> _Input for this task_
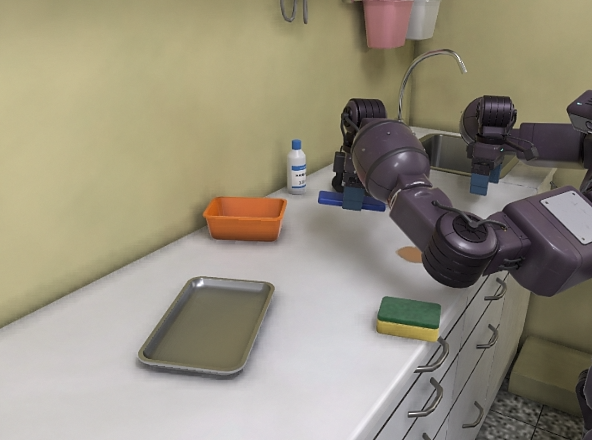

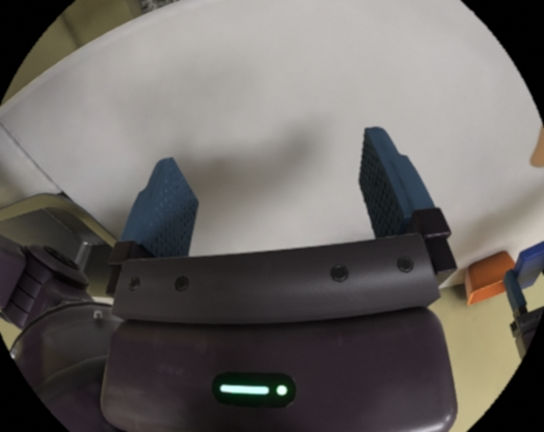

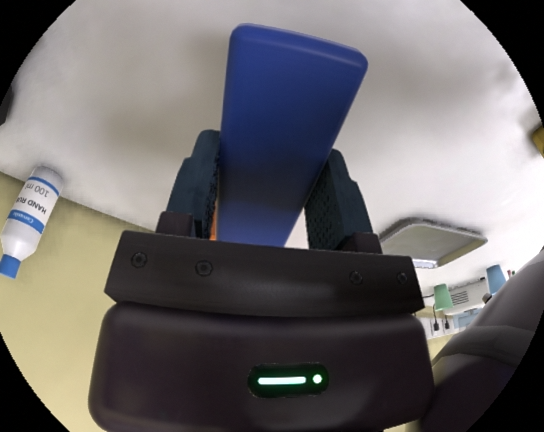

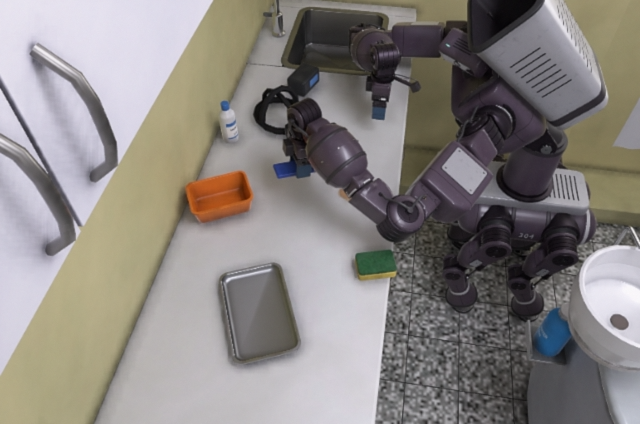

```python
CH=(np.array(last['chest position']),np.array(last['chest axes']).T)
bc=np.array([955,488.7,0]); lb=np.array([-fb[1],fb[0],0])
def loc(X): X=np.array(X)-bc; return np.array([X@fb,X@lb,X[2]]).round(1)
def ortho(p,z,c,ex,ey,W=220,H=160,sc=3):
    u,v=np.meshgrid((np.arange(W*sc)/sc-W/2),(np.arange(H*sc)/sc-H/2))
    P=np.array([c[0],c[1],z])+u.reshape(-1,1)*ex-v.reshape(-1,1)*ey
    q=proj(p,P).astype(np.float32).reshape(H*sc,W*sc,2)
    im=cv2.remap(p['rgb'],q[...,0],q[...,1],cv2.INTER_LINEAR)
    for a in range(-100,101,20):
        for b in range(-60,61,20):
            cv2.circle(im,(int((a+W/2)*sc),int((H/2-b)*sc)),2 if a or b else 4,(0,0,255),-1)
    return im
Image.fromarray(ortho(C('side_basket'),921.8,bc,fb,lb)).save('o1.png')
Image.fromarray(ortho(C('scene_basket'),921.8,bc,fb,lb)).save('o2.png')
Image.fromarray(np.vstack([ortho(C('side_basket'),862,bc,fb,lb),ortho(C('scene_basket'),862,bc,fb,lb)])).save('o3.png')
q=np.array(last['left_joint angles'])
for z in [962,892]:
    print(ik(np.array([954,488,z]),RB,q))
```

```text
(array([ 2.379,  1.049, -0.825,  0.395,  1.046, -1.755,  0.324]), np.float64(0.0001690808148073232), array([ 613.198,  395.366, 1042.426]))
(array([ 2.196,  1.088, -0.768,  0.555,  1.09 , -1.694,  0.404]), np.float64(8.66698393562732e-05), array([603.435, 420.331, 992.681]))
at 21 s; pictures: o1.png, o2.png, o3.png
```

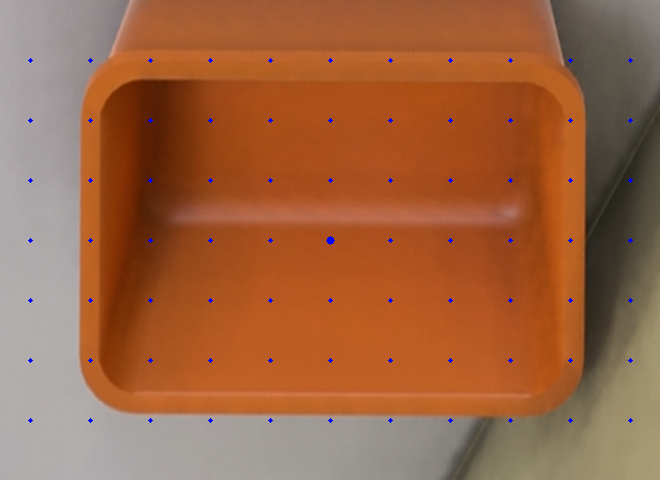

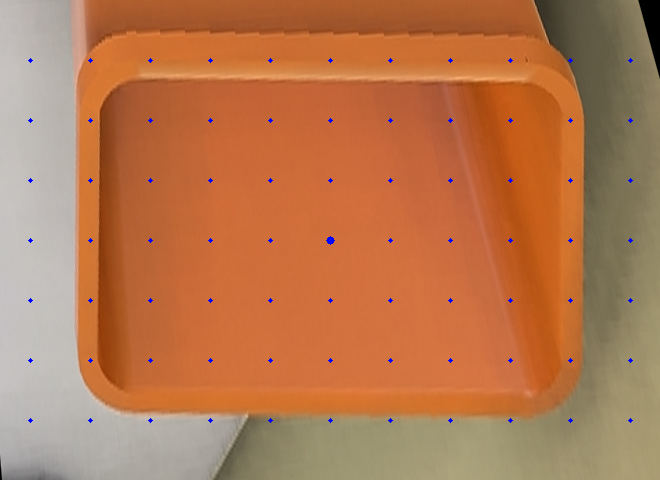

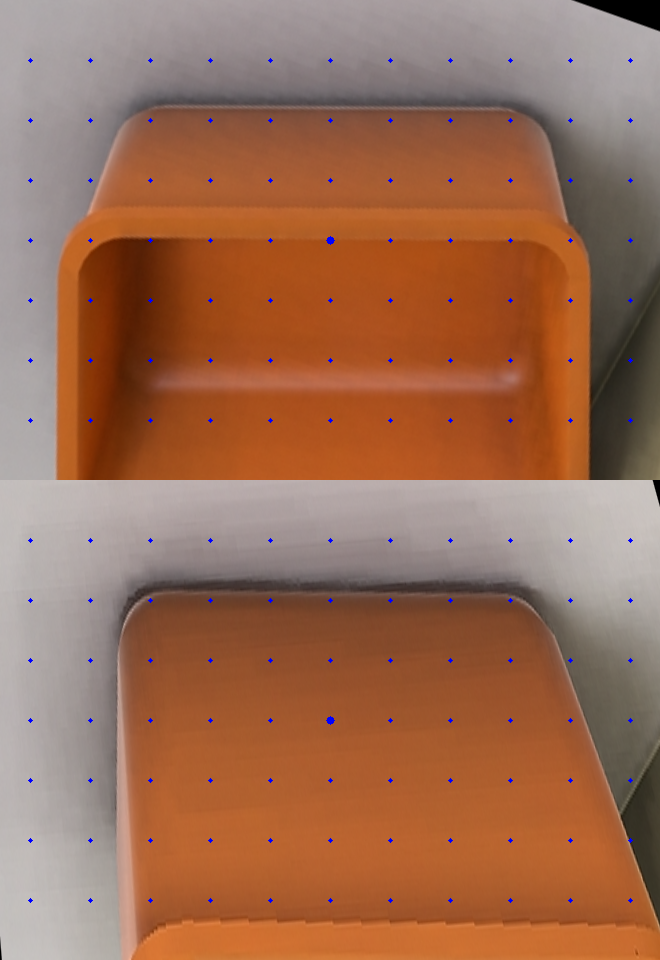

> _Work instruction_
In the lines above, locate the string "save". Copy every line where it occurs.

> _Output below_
Image.fromarray(ortho(C('side_basket'),921.8,bc,fb,lb)).save('o1.png')
Image.fromarray(ortho(C('scene_basket'),921.8,bc,fb,lb)).save('o2.png')
Image.fromarray(np.vstack([ortho(C('side_basket'),862,bc,fb,lb),ortho(C('scene_basket'),862,bc,fb,lb)])).save('o3.png')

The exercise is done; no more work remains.